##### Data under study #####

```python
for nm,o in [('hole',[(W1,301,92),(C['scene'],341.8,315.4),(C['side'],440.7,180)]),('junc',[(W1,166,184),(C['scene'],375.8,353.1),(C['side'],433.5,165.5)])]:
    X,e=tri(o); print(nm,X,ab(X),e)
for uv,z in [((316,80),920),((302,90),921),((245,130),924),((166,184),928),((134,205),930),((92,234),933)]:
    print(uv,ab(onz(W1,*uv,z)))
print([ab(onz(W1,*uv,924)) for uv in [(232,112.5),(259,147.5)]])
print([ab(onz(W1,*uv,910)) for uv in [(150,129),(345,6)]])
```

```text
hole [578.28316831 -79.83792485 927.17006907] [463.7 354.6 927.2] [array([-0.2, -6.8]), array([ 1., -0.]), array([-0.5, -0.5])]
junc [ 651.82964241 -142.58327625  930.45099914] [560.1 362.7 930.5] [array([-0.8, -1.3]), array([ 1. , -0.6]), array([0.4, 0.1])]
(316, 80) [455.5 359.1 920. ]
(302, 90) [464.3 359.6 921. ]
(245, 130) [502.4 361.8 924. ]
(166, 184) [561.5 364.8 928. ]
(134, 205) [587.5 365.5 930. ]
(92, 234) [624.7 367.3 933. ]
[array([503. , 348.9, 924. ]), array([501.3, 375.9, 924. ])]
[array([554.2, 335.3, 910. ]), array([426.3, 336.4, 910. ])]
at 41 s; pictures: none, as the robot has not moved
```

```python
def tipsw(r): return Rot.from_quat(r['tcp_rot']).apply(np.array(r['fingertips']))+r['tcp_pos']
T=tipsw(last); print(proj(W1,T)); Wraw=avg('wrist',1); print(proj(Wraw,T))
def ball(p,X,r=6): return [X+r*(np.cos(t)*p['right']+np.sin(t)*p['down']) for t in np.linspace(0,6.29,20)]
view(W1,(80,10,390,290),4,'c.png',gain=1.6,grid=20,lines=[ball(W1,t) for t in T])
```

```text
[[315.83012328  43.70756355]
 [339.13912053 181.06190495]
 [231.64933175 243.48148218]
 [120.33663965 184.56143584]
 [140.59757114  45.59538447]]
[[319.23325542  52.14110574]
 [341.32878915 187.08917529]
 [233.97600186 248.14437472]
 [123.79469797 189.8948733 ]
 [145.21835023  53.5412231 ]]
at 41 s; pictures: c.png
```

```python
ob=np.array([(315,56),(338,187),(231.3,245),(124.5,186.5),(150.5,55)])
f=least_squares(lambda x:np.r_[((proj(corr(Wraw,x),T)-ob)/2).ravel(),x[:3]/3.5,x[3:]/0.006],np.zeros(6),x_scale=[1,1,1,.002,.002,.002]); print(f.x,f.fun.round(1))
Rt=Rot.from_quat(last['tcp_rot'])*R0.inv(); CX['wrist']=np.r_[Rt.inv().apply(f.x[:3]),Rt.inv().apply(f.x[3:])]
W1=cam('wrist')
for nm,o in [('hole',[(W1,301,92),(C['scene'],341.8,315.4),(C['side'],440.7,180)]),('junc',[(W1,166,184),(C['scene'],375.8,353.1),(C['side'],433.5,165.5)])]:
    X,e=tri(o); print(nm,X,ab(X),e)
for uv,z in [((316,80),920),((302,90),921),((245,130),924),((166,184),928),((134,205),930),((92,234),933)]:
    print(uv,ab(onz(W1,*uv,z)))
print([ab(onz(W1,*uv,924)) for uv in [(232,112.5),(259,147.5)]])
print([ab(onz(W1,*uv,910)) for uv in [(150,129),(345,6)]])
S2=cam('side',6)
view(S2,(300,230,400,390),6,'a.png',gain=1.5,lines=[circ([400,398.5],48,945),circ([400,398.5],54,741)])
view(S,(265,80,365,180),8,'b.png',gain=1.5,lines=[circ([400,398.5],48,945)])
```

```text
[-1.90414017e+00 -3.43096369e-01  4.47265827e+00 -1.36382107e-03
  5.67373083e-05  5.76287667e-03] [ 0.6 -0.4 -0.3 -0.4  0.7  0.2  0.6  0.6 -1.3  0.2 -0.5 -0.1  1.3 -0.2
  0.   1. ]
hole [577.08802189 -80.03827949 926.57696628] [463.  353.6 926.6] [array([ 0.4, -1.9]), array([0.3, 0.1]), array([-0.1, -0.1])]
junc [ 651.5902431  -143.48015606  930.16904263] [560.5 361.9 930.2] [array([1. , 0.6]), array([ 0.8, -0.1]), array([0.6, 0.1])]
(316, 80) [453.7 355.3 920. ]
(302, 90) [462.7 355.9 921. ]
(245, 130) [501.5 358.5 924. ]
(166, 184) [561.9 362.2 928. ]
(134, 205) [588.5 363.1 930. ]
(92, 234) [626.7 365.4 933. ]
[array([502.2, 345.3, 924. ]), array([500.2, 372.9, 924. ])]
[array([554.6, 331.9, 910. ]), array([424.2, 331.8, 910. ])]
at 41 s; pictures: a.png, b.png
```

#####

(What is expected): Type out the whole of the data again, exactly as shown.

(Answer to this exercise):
```python
for nm,o in [('hole',[(W1,301,92),(C['scene'],341.8,315.4),(C['side'],440.7,180)]),('junc',[(W1,166,184),(C['scene'],375.8,353.1),(C['side'],433.5,165.5)])]:
    X,e=tri(o); print(nm,X,ab(X),e)
for uv,z in [((316,80),920),((302,90),921),((245,130),924),((166,184),928),((134,205),930),((92,234),933)]:
    print(uv,ab(onz(W1,*uv,z)))
print([ab(onz(W1,*uv,924)) for uv in [(232,112.5),(259,147.5)]])
print([ab(onz(W1,*uv,910)) for uv in [(150,129),(345,6)]])
```

```text
hole [578.28316831 -79.83792485 927.17006907] [463.7 354.6 927.2] [array([-0.2, -6.8]), array([ 1., -0.]), array([-0.5, -0.5])]
junc [ 651.82964241 -142.58327625  930.45099914] [560.1 362.7 930.5] [array([-0.8, -1.3]), array([ 1. , -0.6]), array([0.4, 0.1])]
(316, 80) [455.5 359.1 920. ]
(302, 90) [464.3 359.6 921. ]
(245, 130) [502.4 361.8 924. ]
(166, 184) [561.5 364.8 928. ]
(134, 205) [587.5 365.5 930. ]
(92, 234) [624.7 367.3 933. ]
[array([503. , 348.9, 924. ]), array([501.3, 375.9, 924. ])]
[array([554.2, 335.3, 910. ]), array([426.3, 336.4, 910. ])]
at 41 s; pictures: none, as the robot has not moved
```

```python
def tipsw(r): return Rot.from_quat(r['tcp_rot']).apply(np.array(r['fingertips']))+r['tcp_pos']
T=tipsw(last); print(proj(W1,T)); Wraw=avg('wrist',1); print(proj(Wraw,T))
def ball(p,X,r=6): return [X+r*(np.cos(t)*p['right']+np.sin(t)*p['down']) for t in np.linspace(0,6.29,20)]
view(W1,(80,10,390,290),4,'c.png',gain=1.6,grid=20,lines=[ball(W1,t) for t in T])
```

```text
[[315.83012328  43.70756355]
 [339.13912053 181.06190495]
 [231.64933175 243.48148218]
 [120.33663965 184.56143584]
 [140.59757114  45.59538447]]
[[319.23325542  52.14110574]
 [341.32878915 187.08917529]
 [233.97600186 248.14437472]
 [123.79469797 189.8948733 ]
 [145.21835023  53.5412231 ]]
at 41 s; pictures: c.png
```

```python
ob=np.array([(315,56),(338,187),(231.3,245),(124.5,186.5),(150.5,55)])
f=least_squares(lambda x:np.r_[((proj(corr(Wraw,x),T)-ob)/2).ravel(),x[:3]/3.5,x[3:]/0.006],np.zeros(6),x_scale=[1,1,1,.002,.002,.002]); print(f.x,f.fun.round(1))
Rt=Rot.from_quat(last['tcp_rot'])*R0.inv(); CX['wrist']=np.r_[Rt.inv().apply(f.x[:3]),Rt.inv().apply(f.x[3:])]
W1=cam('wrist')
for nm,o in [('hole',[(W1,301,92),(C['scene'],341.8,315.4),(C['side'],440.7,180)]),('junc',[(W1,166,184),(C['scene'],375.8,353.1),(C['side'],433.5,165.5)])]:
    X,e=tri(o); print(nm,X,ab(X),e)
for uv,z in [((316,80),920),((302,90),921),((245,130),924),((166,184),928),((134,205),930),((92,234),933)]:
    print(uv,ab(onz(W1,*uv,z)))
print([ab(onz(W1,*uv,924)) for uv in [(232,112.5),(259,147.5)]])
print([ab(onz(W1,*uv,910)) for uv in [(150,129),(345,6)]])
S2=cam('side',6)
view(S2,(300,230,400,390),6,'a.png',gain=1.5,lines=[circ([400,398.5],48,945),circ([400,398.5],54,741)])
view(S,(265,80,365,180),8,'b.png',gain=1.5,lines=[circ([400,398.5],48,945)])
```

```text
[-1.90414017e+00 -3.43096369e-01  4.47265827e+00 -1.36382107e-03
  5.67373083e-05  5.76287667e-03] [ 0.6 -0.4 -0.3 -0.4  0.7  0.2  0.6  0.6 -1.3  0.2 -0.5 -0.1  1.3 -0.2
  0.   1. ]
hole [577.08802189 -80.03827949 926.57696628] [463.  353.6 926.6] [array([ 0.4, -1.9]), array([0.3, 0.1]), array([-0.1, -0.1])]
junc [ 651.5902431  -143.48015606  930.16904263] [560.5 361.9 930.2] [array([1. , 0.6]), array([ 0.8, -0.1]), array([0.6, 0.1])]
(316, 80) [453.7 355.3 920. ]
(302, 90) [462.7 355.9 921. ]
(245, 130) [501.5 358.5 924. ]
(166, 184) [561.9 362.2 928. ]
(134, 205) [588.5 363.1 930. ]
(92, 234) [626.7 365.4 933. ]
[array([502.2, 345.3, 924. ]), array([500.2, 372.9, 924. ])]
[array([554.6, 331.9, 910. ]), array([424.2, 331.8, 910. ])]
at 41 s; pictures: a.png, b.png
```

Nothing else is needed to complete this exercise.